Este segundo aviso, en forma de dictamen motivado y fechado el 17 de mayo, da un plazo de dos meses a las administraciones españolas para finalizar la autorización de captura de aves cantoras. En concreto, la Comisión lamenta que Andalucía, Aragón, Castilla-La Mancha, Extremadura, Galicia, La Rioja, Madrid, Murcia, Comunidad Valenciana y Ceuta y Melilla no hayan suspendido las autorizaciones.

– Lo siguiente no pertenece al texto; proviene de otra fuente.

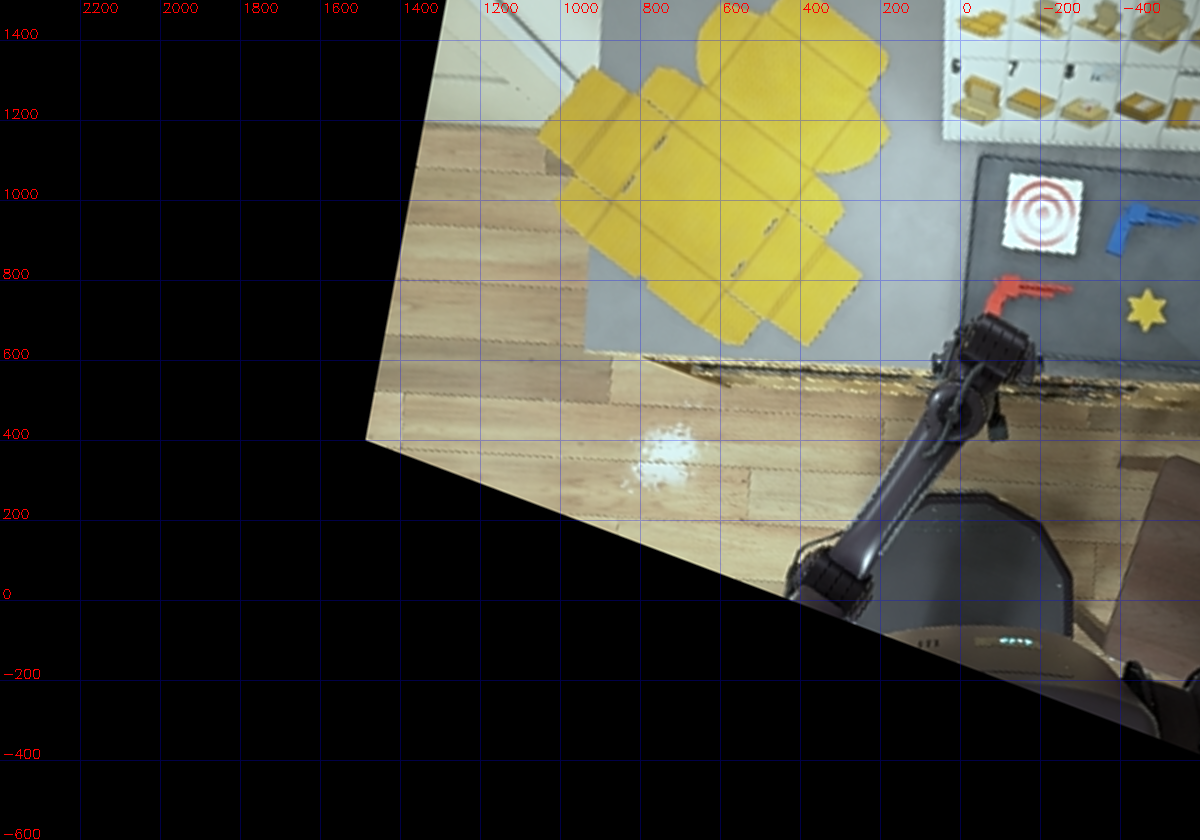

El silvestrismo consiste en la captura de aves silvestres para educar su canto con el fin de participar en concursos y en España cuenta con unos 50.000 aficionados, agrupados en sus respectivas federaciones de caza. La CE lleva tiempo detrás de España porque algunas regiones continúan dando permisos para la captura de estas aves (como el jilguero, el pardillo común, el verdecillo, el pinzón vulgar o el verderón común) sin que hayan demostrado que los ejemplares capturados se han destinado a crear un stock para iniciar la cría en cautividad.

Y es que la captura de aves silvestres está prohibida por la Directiva de Aves (2009), salvo en dos excepciones, que se haga en pequeñas cantidades y que no exista otra solución satisfactoria, como puede ser la cría en cautividad, una técnica que se utiliza en otros países europeos.

Para que nuestro país pudiera adaptarse a la normativa, el Gobierno solicitó una prórroga en 2011 y propuso unas directrices para garantizar la cría en cautividad de estas aves, autorizando unos cupos hasta 2018, que elevan la captura de fringílidos desde 2013 a más de 1,7 millones de ejemplares.

Parece un número suficiente para lograr un stock reproductor cautivo, pero desde la Sociedad Española de Ornitología explican que en este tiempo se han dado más autorizaciones de captura de machos, que son los interesantes para los concursos de canto.

«Esto confirma que la verdadera finalidad de las autorizaciones concedidas ha sido la continuación de los concursos de aves canoras, en vez de la constitución de una población cautiva viable», dice Nicolás López, responsable de Conservación de Especies Amenazadas de SEO. De ahí que la CE no haya esperado siquiera a que expire el plazo del último cupo para dar a España un ultimátum que nos lleva a las puertas del Tribunal de Justicia de la UE.

Desde la Plataforma en Defensa del Silvestrismo en España, que aúna al 90% de los aficionados, se defienden argumentando que la cría en cautividad no es viable, para lo que citan informes del Instituto de Ornitología Catalán. Estos informes están entre la documentación remitida por las autoridades españolas a la CE, si bien ha tenido más peso el dictamen del Comité Científico del Ministerio de Medio Ambiente que indica que «la reproducción en cautividad de las aves cantoras que se usan en silvestrismo no sólo es factible, sino que está ya muy extendida». El dictamen europeo dice que las conclusiones de los informes del ICO hay que interpretarlas «con cautela» dado que el objetivo era evaluar si la cría en cautividad era económicamente viable.

La CE concluye que, pese a que la cría en cautividad es viable, «no se está poniendo un verdadero empeño en garantizar su viabilidad y, por tanto, las excepciones a la normativa de la UE parecen destinadas a la continuación de dicha práctica a largo plazo».

Desde la plataforma que representa a los silvestristas explican que han pedido por carta a la ministra García Tejerina que se oponga al dictamen. Desde el Ministerio recuerdan que carecen de competencias de gestión directa del medio natural y que son las autonomías las que deben contestar.